AARON LEE KORELL, APPELLANT
v.
COMMONWEALTH OF PENNSYLVANIA, DEPARTMENT OF TRANSPORTATION, BUREAU OF DRIVER LICENSING, APPELLEE



Appeal from the Order of the Court of Common Pleas of Schuylkill County in the case of Aaron Lee Korell v. Commonwealth of Pennsylvania, Department of Transportation, Bureau of Driver Licensing, No. S-820-87.

COUNSEL

Eugene E. Dice, for appellant.

Christopher J. Clements, Assistant Counsel, with him, Harold H. Cramer, Assistant Chief Counsel, and John L. Heaton, Chief Counsel, for appellee.

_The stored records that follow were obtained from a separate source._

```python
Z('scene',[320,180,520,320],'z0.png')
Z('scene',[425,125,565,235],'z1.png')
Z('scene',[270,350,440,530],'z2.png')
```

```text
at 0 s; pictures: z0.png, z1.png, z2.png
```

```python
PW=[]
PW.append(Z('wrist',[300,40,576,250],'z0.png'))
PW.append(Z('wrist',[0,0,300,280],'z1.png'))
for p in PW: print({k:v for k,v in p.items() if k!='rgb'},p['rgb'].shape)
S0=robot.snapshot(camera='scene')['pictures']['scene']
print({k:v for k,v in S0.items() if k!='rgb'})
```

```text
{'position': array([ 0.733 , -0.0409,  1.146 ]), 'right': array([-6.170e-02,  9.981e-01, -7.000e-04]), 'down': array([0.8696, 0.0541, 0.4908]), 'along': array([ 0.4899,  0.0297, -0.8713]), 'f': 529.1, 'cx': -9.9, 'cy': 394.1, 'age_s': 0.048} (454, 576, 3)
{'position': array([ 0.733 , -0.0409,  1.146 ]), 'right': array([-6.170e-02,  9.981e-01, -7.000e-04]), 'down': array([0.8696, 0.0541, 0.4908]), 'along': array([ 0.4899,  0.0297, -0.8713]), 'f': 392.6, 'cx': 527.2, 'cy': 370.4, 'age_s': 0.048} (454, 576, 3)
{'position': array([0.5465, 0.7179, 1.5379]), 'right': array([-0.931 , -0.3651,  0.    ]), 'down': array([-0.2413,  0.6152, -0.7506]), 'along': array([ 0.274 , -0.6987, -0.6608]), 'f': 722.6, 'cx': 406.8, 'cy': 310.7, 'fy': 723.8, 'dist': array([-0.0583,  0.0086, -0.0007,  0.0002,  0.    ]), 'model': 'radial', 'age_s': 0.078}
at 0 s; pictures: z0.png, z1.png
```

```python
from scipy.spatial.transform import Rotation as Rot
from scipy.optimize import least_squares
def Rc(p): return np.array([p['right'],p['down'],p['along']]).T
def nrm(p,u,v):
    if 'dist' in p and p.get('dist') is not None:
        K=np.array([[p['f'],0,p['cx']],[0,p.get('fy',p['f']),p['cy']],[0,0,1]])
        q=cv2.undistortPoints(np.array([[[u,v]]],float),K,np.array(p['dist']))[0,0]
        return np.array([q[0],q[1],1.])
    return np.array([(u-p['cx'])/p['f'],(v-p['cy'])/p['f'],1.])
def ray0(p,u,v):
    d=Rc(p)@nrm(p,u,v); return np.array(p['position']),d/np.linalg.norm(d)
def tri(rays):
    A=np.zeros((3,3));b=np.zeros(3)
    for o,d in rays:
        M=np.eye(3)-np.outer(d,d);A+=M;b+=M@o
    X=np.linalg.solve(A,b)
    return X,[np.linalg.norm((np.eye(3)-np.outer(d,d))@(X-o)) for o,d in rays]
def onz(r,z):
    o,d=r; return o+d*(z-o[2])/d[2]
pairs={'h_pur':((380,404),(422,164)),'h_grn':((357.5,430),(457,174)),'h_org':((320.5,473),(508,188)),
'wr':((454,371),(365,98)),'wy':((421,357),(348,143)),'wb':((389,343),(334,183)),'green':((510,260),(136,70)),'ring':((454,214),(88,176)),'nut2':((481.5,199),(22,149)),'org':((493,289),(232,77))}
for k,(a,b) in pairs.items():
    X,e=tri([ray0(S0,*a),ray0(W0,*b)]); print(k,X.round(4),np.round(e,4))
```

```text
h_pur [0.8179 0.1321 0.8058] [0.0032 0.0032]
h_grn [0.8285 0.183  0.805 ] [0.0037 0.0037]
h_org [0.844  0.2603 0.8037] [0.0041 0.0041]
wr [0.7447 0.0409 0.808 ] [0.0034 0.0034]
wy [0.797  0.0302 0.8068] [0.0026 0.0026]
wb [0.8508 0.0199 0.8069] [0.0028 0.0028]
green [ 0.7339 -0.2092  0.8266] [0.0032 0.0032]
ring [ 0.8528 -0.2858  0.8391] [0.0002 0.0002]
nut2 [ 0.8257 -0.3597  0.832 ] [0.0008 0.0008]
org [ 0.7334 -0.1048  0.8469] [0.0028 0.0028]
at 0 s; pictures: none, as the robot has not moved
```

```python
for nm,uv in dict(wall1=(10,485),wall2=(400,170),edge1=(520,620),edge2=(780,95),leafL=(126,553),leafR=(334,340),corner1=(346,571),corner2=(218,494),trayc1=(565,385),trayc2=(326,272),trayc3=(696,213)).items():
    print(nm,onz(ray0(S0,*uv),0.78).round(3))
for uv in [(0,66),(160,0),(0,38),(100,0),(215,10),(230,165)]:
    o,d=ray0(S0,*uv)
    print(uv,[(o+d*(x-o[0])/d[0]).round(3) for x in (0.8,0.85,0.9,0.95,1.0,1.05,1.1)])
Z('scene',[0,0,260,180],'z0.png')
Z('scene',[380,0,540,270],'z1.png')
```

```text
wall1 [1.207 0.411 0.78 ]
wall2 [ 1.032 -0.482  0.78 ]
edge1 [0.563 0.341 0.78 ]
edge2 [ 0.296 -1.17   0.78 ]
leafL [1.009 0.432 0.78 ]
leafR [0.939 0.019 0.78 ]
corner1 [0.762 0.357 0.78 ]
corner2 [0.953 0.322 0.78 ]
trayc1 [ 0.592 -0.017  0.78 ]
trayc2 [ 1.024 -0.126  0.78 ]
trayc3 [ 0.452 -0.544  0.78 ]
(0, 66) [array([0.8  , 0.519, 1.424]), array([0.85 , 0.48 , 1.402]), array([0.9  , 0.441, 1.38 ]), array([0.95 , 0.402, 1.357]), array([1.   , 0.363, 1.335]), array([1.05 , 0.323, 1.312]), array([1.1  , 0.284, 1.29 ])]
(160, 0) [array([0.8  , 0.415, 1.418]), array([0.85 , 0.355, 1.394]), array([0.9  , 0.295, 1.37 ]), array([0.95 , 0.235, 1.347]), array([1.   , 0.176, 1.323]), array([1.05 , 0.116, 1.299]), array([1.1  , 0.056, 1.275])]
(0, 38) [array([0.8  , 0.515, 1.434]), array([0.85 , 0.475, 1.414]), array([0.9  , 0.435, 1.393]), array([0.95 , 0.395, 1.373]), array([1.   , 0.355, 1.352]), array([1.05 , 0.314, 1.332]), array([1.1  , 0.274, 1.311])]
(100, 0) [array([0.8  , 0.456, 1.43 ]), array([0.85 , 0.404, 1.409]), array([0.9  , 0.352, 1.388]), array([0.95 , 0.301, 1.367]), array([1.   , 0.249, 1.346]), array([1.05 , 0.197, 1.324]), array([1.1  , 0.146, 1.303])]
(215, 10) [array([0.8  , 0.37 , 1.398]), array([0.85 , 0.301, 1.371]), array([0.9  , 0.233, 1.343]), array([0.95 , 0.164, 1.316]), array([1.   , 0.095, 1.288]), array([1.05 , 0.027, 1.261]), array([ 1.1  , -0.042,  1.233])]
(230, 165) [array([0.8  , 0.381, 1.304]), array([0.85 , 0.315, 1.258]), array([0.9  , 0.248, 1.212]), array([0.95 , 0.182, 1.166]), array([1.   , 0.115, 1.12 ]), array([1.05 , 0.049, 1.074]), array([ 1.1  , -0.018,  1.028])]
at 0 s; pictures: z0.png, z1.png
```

Judges Craig and Palladino, and Senior Judge Barbieri, sitting as a panel of three. Opinion by Judge Palladino. Judge MacPhail did not participate in the decision in this case.

Author: Palladino

[ 122 Pa. Commw. Page 97]

Aaron Lee Korell (Appellant) appeals from an order of the Schuylkill County Court of Common Pleas (trial court) denying Appellant permission to appeal nunc pro tunc ten driver's license suspensions and revocations.

[ 122 Pa. Commw. Page 98]

Between October 3, 1984 and November 5, 1986, the Department of Transportation, Bureau of Driver Licensing (DOT), mailed Appellant ten suspension and revocation notices. Appellant failed to appeal from these suspensions and revocations within 30 days of the date of mailing as required by 42 Pa. C.S. § 5571(b). On May 29, 1987, over six months after the mailing date of the last notice, Appellant filed a petition to appeal nunc pro tunc from the ten notices issued by DOT. The petition alleged that DOT improperly mailed the notices to Appellant's old address and that this constituted a breakdown in the administrative operations of DOT. After a hearing, the trial court concluded that there had not been a breakdown in the administrative operations of DOT but that Appellant had failed to notify DOT of his change in address as required by section 1515 of the Vehicle Code, 75 Pa. C.S. § 1515.*fn1 The trial court denied permission to appeal nunc pro tunc, and Appellant appeals.*fn2

In order for an appeal nunc pro tunc to be permitted there must be fraud or a breakdown in the court's operations. Department of Transportation, Bureau of Traffic Safety v. Rick, 75 Pa. Commonwealth Ct. 514,

[ 122 Pa. Commw. Page 99462]

A.2d 902 (1983). Appellant contends that DOT was aware of his correct address, but mailed the notices to an incorrect address, and that this constituted a breakdown in the administrative operations of DOT. Appellant contends that he satisfied the requirements of section 1515 by using his correct address when he applied for registration of his motor vehicle. Appellant's brief at 7, 8. Appellant also argues that DOT sent renewals of his motor vehicle registration to his new address, and that his new address appeared on citations which were issued to him. Appellant's brief at 8.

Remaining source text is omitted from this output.